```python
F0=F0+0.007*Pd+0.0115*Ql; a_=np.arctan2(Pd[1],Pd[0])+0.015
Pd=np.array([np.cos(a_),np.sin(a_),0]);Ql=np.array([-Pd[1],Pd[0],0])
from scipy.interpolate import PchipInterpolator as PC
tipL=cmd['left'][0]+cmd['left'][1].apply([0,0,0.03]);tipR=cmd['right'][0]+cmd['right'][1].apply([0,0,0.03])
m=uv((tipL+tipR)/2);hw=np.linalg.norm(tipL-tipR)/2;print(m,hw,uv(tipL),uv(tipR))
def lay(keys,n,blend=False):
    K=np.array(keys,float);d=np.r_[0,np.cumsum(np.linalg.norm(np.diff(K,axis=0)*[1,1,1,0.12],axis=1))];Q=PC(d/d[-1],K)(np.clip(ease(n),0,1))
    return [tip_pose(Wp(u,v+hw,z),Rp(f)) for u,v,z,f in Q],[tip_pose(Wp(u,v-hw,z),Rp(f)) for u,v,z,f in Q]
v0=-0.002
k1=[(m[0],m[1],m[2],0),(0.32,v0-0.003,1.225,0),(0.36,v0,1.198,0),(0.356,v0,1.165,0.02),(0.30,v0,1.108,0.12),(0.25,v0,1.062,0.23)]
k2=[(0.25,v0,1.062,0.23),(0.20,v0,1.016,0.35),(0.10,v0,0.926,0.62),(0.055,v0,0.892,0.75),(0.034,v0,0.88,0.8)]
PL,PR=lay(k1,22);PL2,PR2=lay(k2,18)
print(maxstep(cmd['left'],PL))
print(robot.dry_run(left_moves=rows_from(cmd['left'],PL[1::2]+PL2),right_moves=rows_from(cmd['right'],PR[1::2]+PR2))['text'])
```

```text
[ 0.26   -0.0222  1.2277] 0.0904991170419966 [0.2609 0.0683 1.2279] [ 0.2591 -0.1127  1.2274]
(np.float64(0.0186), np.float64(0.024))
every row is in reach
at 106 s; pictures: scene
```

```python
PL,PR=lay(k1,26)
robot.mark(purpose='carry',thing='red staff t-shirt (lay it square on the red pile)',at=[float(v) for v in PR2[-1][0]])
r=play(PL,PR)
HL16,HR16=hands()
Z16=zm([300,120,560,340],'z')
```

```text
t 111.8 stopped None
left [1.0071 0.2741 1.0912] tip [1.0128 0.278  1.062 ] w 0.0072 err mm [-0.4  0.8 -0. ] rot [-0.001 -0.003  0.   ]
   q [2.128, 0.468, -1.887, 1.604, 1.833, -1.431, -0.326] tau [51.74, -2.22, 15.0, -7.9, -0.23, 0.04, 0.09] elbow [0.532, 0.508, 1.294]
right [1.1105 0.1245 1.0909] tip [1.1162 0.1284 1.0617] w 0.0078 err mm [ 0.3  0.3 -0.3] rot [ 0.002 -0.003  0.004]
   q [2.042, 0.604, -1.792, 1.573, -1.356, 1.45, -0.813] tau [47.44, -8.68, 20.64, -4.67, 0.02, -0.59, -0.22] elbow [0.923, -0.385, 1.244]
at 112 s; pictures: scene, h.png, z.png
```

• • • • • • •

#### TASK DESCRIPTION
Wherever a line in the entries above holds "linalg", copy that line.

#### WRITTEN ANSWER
m=uv((tipL+tipR)/2);hw=np.linalg.norm(tipL-tipR)/2;print(m,hw,uv(tipL),uv(tipR))
    K=np.array(keys,float);d=np.r_[0,np.cumsum(np.linalg.norm(np.diff(K,axis=0)*[1,1,1,0.12],axis=1))];Q=PC(d/d[-1],K)(np.clip(ease(n),0,1))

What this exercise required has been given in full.